26. On the supply side, culinary training workshops have been introduced for tuckshop vendors to raise their awareness of nutritional guidelines and healthy meal preparations. We are also working with the food suppliers to modify and introduce healthier food items in school tuckshops. You may know now that schools are not allowed to sell certain types of drinks that are sugary and gassy and not allowed to sell fried food more than once a week.
27. Aside from diet, we know that exercise is also important. Research has shown that exercise helps children to be more attentive and think better. I am happy that MOE has reviewed its physical education curriculum and increased physical activity time across the various educational levels.

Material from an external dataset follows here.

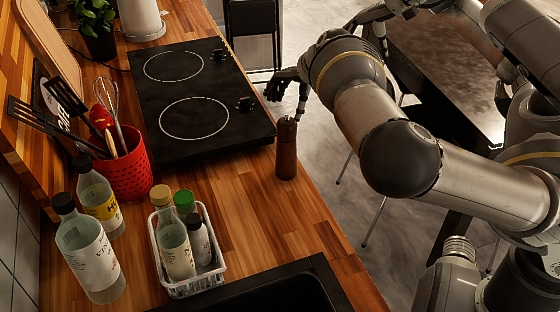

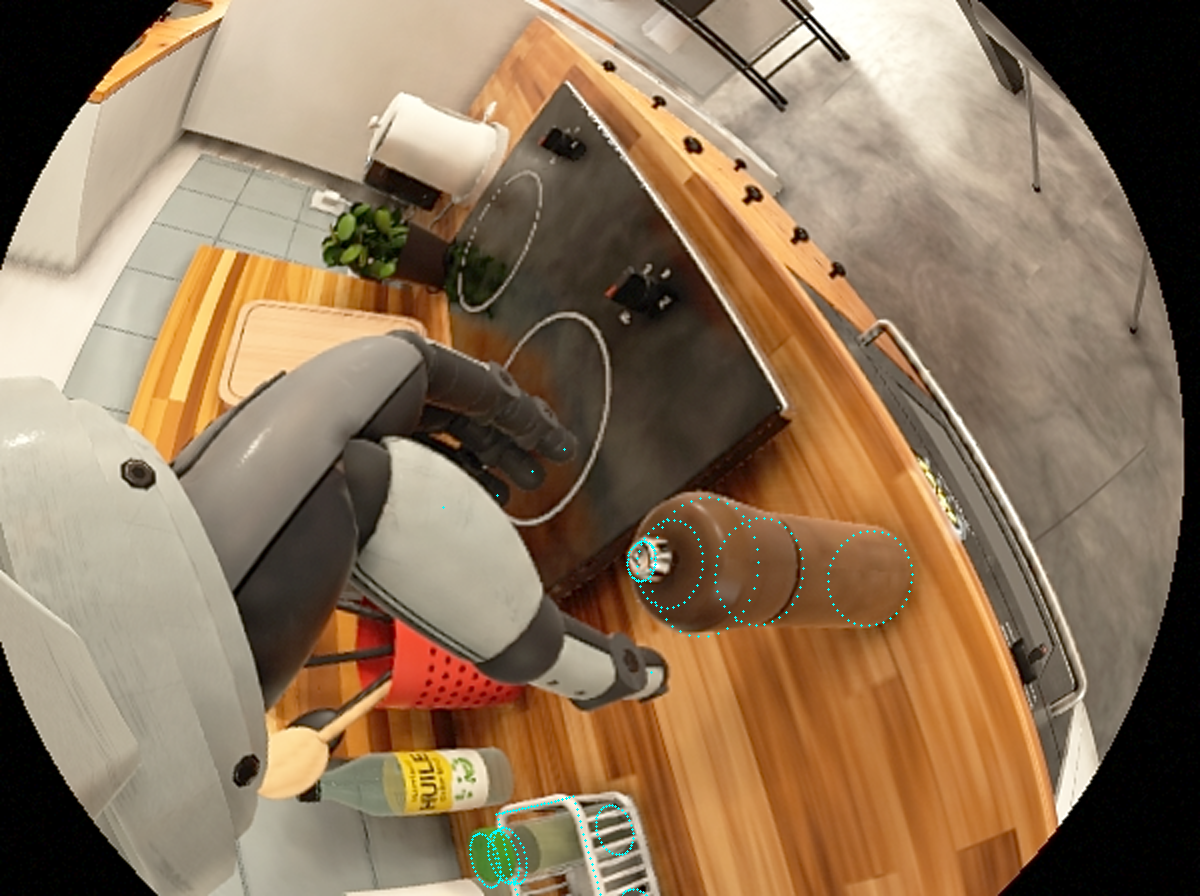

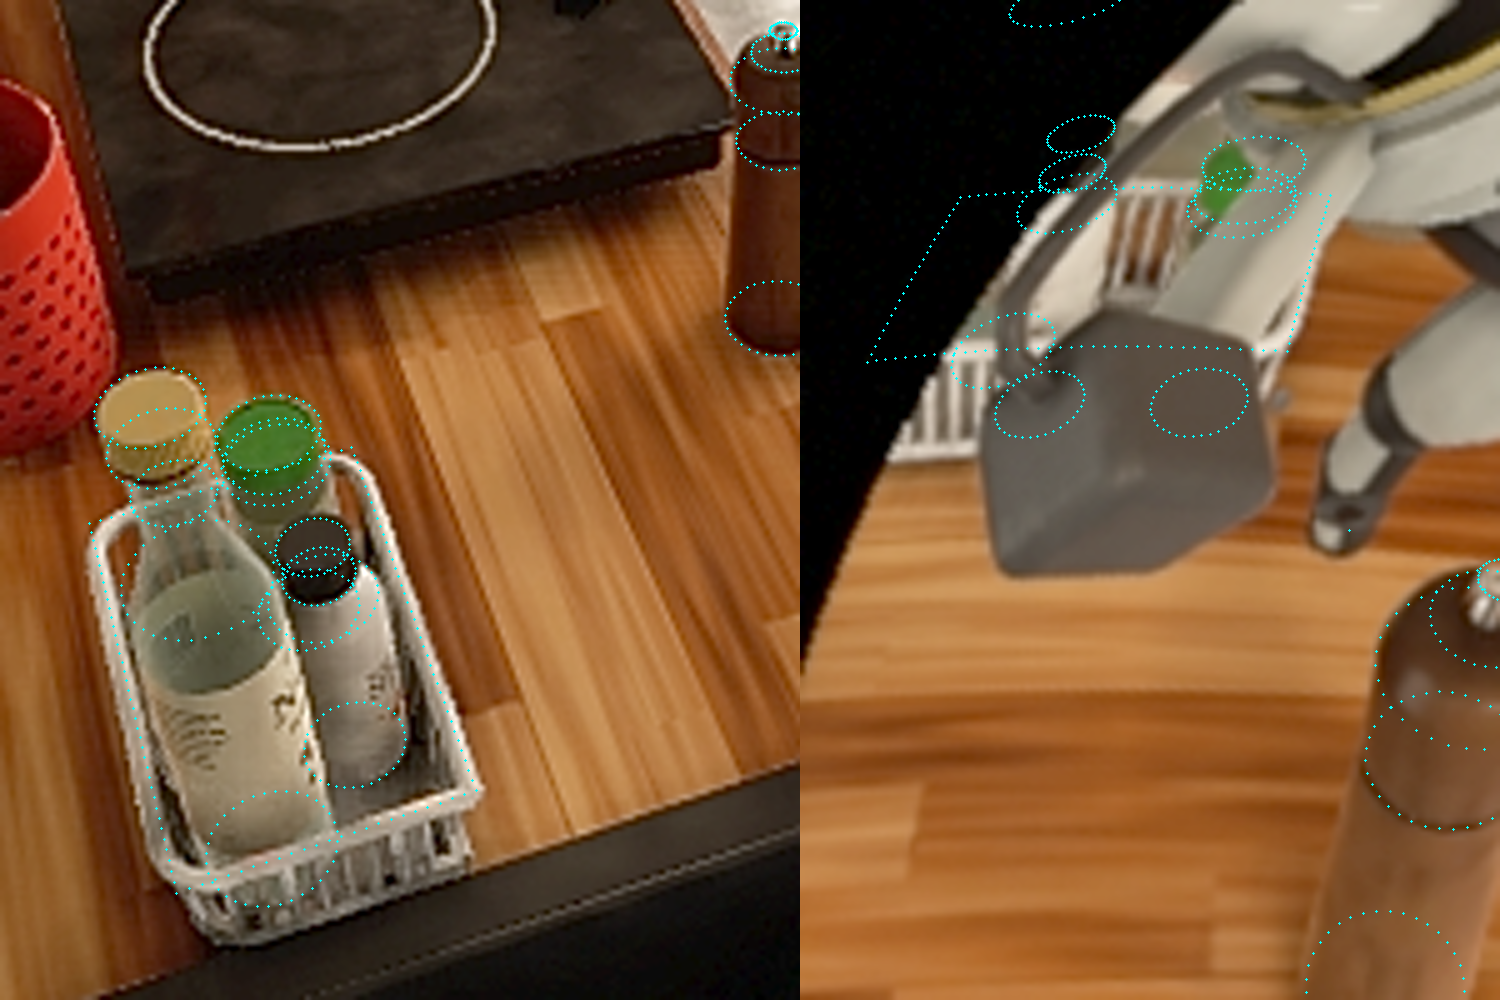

28. Apart from targeting school-going children, there is evidence that suggests that conditions in the womb and during early childhood can influence health later in life, including risk of obesity and chronic diseases. This is why HPB has expanded its target audience to include parents-to-be as well as parents of young children through the Healthy Origins and Firm Foundations programme. Here, HPB, in partnership with maternity and children’s hospitals, are developing resource packages for new mothers-to-be to provide them with tips on how to maintain healthy pregnancies and raise healthy children.
At Home and All About
29. We have spoken about changes that will be taking place across many physical sites in our communities. There is one development however that will place active health management right at the fingertips of Singaporeans, so that health promotion can be 24/7, anywhere and everywhere. Members already know about MOH’s development of the National Electronic Health Records (NEHR). While most of the NEHR will transform the way that hospitals work, one part that will directly impact you and I is the development of a personal health management platform. While this will take a couple of years to develop, we have already taken steps toward better personal health management like the HPB Diet Tracker i-Phone App. What we can look forward to are mobile applications built upon the platform that will support healthy behaviour and personal responsibility for health. In fact this is the way that many countries around the world are moving toward – telehealth and mobile apps for personal health management.
Conclusion
30. Getting healthy is a process, a journey of small steps. And if we go back to the blue zones, it is the simple things that make a difference – what we eat, whether we exercise, how much we sleep. We can all take small manageable steps in our everyday life. These small changes will lead to big improvements in our health. When these changes become a natural part of our routines, we would have formed our own personal blue zones. Let us journey together to live long and live well.